Pour ma part, je crois tout simplement que cela (à savoir que les fondamentaux de la science apparaissent au cours de l'induction) n'est pas vrai et je suggère que, dans la recherche d'une tête de pont parmi les fondamentaux, nous retournions en arrière, aux commencements mêmes de la pensée scientifique et philosophique, à une période où la science, la philosophie et la religion n'étaient pas encore des activités séparées, prises en charge par des professionnels, dans le cadre des disciplines séparées.
Gregory Bateson est un de mes auteurs préférés et l'un des rares que je cite souvent.
Donc, les sciences contre les quantités. Bateson le dit très bien, et comme lui je ne crois pas que « les fondamentaux de la science apparaissent au cours de l'induction », qui n'est qu'un instrument. Le délire actuel sur les “grosses données” (pardon, les “big data”, soyons modernes !) prétend que les sciences exactes et pondérales évolueront d'autant plus que l'on fera des traitements statistiques massifs, cela principalement grâce à “l'intelligence artificielle”. Deux problèmes :
- aucune découverte fondamentale significative des deux siècles passés en sciences exactes, pondérales, sociales ou humaines n'a découlé de traitements statistiques massifs ;
- l'intelligence ne peut pas être artificielle.

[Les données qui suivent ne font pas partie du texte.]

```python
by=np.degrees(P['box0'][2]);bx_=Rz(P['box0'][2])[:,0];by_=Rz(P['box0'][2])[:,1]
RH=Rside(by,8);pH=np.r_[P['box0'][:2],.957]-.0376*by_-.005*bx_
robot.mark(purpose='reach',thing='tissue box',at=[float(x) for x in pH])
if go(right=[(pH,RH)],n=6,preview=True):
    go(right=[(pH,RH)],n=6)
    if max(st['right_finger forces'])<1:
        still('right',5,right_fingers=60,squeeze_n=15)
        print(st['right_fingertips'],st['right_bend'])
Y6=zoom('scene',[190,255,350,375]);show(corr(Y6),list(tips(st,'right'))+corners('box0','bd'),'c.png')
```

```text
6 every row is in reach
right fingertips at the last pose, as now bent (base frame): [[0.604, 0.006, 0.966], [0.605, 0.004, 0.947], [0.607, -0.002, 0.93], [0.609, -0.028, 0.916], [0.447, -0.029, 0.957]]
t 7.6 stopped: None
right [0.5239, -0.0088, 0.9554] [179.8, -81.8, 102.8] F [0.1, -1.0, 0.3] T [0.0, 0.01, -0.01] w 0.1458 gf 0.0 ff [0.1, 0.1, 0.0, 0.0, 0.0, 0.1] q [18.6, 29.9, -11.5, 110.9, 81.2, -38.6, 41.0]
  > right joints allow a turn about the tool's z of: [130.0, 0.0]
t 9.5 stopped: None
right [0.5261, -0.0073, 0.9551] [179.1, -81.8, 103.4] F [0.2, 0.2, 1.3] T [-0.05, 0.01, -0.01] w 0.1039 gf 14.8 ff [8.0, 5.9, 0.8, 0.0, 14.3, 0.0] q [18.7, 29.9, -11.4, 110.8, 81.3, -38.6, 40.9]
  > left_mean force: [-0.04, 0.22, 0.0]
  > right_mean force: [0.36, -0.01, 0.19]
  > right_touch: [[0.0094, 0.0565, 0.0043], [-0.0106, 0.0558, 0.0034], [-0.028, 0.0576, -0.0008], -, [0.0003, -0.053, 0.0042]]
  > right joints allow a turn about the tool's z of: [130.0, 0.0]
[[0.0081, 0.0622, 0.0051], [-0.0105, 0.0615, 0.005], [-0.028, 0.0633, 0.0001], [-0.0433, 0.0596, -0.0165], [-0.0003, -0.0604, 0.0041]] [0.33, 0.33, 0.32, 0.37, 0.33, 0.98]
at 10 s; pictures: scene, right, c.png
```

Du fait, escompter aller plus loin et plus vite en faisant plus gros et plus lourd paraît insensé, pour aller plus loin et plus vite il faut être de dimension restreinte et léger, mais sans excès non plus dans ce sens, il faut, dirai-je, être moyen, tendance petit, avec quelques techniques pour devenir rapidement moyen tendance gros quand nécessaire. Et dans tous les cas, être vif et réactif. Les “big data” ne servent à découvrir que ce que l'on sait d'avance trouver, à « consacrer toute une vie à étudier les caractéristiques d['un] principe : varie-t-il en fonction de la température ? dans quelle fraction d'une distillation peut-on le situer ? quelle est sa formule moléculaire ? et ainsi de suite [...]. En fait, une multiplication des hypothèses dormitives est un symptôme de la préférence excessive pour l'induction ; c'est une telle préférence qui a engendré l'état de choses présent, dans les sciences du comportement : une masse de spéculations quasi théoriques, sans aucun rapport avec le noyau central d'un savoir fondamental ». Certes, l'innovation est nécessaire pour trouver moyen d'améliorer nos conditions de vie mais de nul intérêt pour aller plus loin, plus vite et plus longtemps.